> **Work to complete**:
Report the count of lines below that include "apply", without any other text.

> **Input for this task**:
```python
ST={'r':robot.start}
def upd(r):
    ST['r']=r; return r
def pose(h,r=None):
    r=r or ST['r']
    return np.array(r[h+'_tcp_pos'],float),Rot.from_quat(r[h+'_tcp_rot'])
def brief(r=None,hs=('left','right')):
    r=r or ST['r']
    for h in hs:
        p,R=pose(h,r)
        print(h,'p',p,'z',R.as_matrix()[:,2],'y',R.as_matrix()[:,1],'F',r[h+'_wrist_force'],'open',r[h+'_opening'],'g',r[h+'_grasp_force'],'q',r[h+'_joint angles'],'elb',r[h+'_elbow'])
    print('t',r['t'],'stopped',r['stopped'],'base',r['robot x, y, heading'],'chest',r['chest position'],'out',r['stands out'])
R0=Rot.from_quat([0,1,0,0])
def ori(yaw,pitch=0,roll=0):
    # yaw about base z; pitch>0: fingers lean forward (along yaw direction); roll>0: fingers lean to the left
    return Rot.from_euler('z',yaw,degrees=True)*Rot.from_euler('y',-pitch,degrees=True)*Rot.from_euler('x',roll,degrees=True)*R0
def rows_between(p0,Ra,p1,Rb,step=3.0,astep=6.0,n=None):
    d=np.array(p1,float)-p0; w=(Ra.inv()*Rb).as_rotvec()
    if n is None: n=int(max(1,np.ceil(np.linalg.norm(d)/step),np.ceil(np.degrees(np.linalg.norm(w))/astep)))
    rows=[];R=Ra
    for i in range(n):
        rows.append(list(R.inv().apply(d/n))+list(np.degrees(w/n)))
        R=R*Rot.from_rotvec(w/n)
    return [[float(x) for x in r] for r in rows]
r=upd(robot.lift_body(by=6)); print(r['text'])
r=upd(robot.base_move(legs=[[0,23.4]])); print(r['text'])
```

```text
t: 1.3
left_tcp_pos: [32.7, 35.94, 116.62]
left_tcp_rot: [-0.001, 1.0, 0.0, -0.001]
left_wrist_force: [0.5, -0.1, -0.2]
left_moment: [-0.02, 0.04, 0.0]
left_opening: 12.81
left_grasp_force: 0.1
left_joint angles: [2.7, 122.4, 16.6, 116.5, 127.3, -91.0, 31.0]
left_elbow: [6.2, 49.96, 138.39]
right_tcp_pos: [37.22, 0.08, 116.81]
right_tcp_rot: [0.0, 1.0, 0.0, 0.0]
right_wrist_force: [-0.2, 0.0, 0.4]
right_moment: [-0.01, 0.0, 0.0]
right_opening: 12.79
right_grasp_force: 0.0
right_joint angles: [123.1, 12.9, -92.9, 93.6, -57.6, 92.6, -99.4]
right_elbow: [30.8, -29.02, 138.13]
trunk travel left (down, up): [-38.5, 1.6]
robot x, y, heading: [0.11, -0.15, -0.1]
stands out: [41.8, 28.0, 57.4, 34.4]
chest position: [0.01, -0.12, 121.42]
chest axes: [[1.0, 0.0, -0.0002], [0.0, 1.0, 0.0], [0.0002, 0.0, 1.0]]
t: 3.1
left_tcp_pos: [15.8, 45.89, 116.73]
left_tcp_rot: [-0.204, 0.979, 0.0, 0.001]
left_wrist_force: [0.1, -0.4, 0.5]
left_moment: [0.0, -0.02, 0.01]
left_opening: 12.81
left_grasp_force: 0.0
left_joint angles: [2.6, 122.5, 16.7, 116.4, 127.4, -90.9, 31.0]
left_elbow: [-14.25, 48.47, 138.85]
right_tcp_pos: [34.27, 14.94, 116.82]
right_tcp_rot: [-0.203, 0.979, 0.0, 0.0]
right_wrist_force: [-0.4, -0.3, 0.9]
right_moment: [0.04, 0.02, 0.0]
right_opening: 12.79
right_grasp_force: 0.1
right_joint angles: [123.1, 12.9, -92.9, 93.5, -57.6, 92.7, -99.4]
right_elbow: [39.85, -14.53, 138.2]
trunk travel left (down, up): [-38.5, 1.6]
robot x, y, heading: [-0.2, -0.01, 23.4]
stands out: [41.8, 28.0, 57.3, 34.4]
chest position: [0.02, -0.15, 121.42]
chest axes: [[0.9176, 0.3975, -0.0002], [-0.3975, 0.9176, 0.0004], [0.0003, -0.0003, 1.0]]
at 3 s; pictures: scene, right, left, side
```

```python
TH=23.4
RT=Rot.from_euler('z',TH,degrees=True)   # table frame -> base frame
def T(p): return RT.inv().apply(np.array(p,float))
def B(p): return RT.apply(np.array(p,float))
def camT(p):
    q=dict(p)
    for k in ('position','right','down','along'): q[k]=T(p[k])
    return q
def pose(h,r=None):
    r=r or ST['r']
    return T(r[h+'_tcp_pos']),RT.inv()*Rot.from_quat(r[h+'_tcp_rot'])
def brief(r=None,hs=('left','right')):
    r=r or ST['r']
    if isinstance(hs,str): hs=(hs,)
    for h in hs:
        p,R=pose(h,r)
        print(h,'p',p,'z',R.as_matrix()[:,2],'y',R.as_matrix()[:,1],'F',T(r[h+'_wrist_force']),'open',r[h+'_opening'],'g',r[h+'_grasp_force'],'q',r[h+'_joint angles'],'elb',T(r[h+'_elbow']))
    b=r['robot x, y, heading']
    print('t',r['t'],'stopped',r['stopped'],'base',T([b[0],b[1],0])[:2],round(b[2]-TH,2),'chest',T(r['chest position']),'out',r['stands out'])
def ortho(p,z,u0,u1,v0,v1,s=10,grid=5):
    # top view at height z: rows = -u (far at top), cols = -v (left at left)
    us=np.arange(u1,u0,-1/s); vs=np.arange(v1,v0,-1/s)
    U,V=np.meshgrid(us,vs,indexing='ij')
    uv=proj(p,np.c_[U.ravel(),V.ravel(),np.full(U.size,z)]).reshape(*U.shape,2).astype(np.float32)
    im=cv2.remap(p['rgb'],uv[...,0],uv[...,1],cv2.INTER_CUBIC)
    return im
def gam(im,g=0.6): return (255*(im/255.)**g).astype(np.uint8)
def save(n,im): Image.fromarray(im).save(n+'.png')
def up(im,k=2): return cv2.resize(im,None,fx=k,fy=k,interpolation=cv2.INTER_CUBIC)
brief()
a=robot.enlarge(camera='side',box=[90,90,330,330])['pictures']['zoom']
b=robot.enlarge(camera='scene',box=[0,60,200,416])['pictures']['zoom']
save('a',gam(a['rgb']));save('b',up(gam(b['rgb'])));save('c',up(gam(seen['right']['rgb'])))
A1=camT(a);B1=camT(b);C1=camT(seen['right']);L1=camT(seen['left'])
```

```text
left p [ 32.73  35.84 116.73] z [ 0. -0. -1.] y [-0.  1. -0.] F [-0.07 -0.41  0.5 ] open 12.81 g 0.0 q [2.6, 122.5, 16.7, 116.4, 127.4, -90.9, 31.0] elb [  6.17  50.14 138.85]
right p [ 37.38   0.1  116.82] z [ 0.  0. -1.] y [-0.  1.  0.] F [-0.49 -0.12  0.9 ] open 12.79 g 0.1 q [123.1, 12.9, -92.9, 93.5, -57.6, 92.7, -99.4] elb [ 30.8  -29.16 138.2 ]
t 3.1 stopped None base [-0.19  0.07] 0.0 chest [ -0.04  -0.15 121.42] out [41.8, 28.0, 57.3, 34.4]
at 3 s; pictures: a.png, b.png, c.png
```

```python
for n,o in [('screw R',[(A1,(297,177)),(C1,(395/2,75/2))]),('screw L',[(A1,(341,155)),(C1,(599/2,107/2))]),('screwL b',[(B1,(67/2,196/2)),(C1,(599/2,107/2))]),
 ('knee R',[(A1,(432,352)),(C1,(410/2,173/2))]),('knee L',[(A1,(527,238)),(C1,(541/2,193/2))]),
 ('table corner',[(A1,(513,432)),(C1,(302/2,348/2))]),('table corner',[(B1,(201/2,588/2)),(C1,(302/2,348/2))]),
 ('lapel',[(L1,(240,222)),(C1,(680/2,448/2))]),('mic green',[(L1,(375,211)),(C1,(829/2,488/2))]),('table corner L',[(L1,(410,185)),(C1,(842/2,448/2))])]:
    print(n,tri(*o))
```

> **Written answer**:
3